Des insectes pour arrêter d’autres insectes
Face aux insectes nuisibles, le premier réflexe a longtemps été le recours aux pesticides de synthèse, avec tous les dommages collatéraux qu’ils peuvent engendrer. Toutefois, les alternatives de lutte biologique se sont multipliées ces dernières années.
Fabriqués en laboratoire
“La lutte biologique consiste à utiliser des organismes vivants afin de contrôler des populations de nuisibles”, rappelle Louis Hautier, entomologiste au Centre wallon de recherche agronomique (CRA-W). Parmi les ravageurs qui nous empoisonnent la vie en Belgique, citons par exemple les populations de pucerons qui s’attaquent aux jardins, espaces verts et autres cultures agricoles, mais aussi le doryphore qui se régale des plants de pommes de terre, la pyrale du buis ou les scolytes. “Il existe différents groupes d’organismes utiles, poursuit le scientifique.
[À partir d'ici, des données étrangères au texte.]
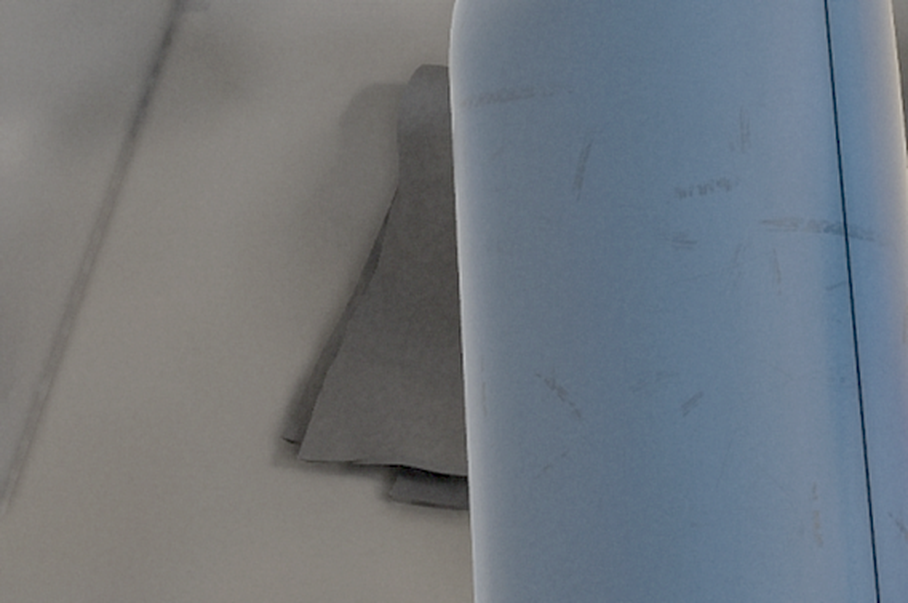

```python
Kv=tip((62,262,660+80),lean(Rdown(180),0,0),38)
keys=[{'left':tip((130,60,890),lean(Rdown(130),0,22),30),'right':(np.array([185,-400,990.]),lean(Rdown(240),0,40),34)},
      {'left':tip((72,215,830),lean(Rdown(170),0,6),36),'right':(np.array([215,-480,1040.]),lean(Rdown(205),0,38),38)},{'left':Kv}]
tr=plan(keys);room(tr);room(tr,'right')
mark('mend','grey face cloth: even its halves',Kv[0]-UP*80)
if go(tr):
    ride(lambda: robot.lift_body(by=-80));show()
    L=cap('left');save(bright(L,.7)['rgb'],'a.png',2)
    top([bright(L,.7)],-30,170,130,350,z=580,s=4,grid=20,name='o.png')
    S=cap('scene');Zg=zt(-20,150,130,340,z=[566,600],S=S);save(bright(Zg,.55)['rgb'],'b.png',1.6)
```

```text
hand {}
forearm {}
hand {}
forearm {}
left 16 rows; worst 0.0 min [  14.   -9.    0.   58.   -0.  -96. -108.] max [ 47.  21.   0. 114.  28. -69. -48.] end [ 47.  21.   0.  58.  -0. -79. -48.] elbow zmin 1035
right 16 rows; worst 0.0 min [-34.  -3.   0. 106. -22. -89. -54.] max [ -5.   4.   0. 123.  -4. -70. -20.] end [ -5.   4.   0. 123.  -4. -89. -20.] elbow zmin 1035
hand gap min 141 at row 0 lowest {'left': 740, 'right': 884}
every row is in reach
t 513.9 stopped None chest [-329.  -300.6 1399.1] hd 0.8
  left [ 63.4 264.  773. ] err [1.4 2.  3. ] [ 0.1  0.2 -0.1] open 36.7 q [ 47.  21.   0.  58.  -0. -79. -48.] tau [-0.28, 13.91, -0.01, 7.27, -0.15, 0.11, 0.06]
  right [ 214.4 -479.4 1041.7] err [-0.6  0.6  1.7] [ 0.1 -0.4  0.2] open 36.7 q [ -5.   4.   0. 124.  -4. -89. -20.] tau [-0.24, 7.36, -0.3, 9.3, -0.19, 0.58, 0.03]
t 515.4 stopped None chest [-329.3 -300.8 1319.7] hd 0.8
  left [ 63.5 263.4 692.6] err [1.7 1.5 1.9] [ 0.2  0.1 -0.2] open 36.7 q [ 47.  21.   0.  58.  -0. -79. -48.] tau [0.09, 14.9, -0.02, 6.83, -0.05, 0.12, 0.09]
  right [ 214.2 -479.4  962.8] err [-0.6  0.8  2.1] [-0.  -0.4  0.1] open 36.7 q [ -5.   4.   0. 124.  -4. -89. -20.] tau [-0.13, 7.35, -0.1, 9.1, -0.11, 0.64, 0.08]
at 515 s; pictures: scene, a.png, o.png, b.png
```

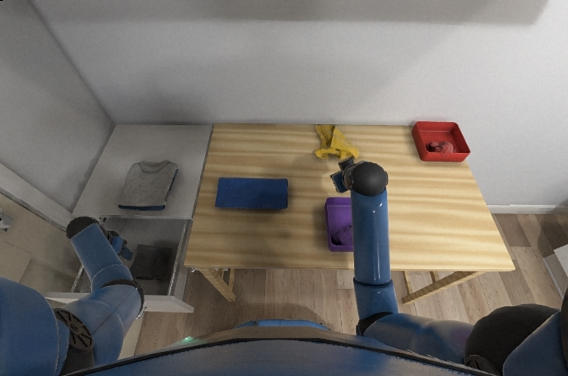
Les insectes prédateurs comme les coccinelles, les insectes parasitoïdes telle la micro-guêpe qui pond ses œufs dans un hôte, mais aussi certains acariens, des nématodes (vers), des bactéries, etc.” Tous ces organismes sont bien sûr déjà présents naturellement dans l’environnement, mais peuvent aussi désormais être ‘fabriqués’ en laboratoire et vendus par des sociétés spécialisées en tant qu’agents de lutte biologique contre les nuisibles, ce qui évite le recours aux pesticides de synthèse néfastes pour l’environnement et la santé humaine.
Pour professionnels et particuliers
“Il y a différentes stratégies possibles selon que l’on soit agriculteur, gestionnaire d’espaces verts, horticulteur amateur, etc., explique encore Louis Hautier. Un particulier peut, par exemple, introduire directement des coccinelles dans son jardin afin de lutter contre les pucerons qui s’en prennent à ses rosiers. C’est possible car la lutte a lieu très localement, dans un espace limité. Idem dans les serres professionnelles, qui sont des milieux confinés mais où les insectes utiles ne vont pas venir naturellement car ils ne peuvent s’y maintenir. Par contre, dans un champ de plusieurs hectares, il est inimaginable de déposer des larves de coccinelles sous chaque plant. Dans pareil cas, il faut plutôt adopter une approche par conservation, c’est-à-dire essayer de créer un environnement favorable aux coccinelles tout autour du champ et où elles peuvent se maintenir lorsqu’il n’y a pas de ravageurs.”
Des fleurons belges et wallons
Leader mondial de la pollinisation et de la lutte intégrée biologique des cultures, Biobest est principalement connue pour ses bourdons, mais la société commercialise également une large gamme d’insectes utiles. Basée à Westerlo, la firme a multiplié les acquisitions ces derniers temps et levé 100 millions d’euros supplémentaires. De quoi faire de ce fleuron flamand une licorne, entreprise valorisée à plus d’un milliard de dollars. Mais notre pays compte aussi d’autres fleurons, bien que plus modestes. C’est notamment le cas de Horpi Development, spin-off de l’ULiège spécialisée dans la production de coccinelles de l’espèce indigène Adalia bipunctata, ou coccinelle à deux points, pour le contrôle des pucerons. Autre pépite wallonne: Viridaxis, spin-off de l’UCLouvain qui produit différents parasitoïdes via un procédé unique. Sa méthode brevetée consiste à reproduire dans un milieu artificiel la physiologie des pucerons, de telle sorte que ces derniers ne sont plus nécessaires au développement des larves de parasitoïdes, ce qui facilite grandement leur production.
“Une amélioration continue des solutions proposées”
“Une multitude d’organismes utiles sont désormais proposés à la vente, confirme Louis Hautier. Des dizaines, contre encore une poignée il y a seulement 20 ans. Et ces organismes sont à présent très ciblés, pour affronter des problèmes précis. La qualité des insectes s’est également beaucoup améliorée. Les solutions proposées s’améliorent continuellement.” Et pour le scientifique du CRA-W, ce marché en pleine croissance va continuer à se développer. “D’autant plus qu’il y a une attente sociétale de limiter l’utilisation de pesticides, souligne-t-il. De moins en moins de produits de ce type débarquent sur le marché, de moins en moins de nouvelles molécules, et il y a de plus en plus de critères légaux à respecter. Et pour produire bio, il n’y a guère le choix: si l’on ne peut pas utiliser de produits de synthèse, il faut pouvoir recourir à la lutte biologique.”
100 millions
En euros, la dernière levée de fonds de Biobest, licorne flamande basée à Westerlo.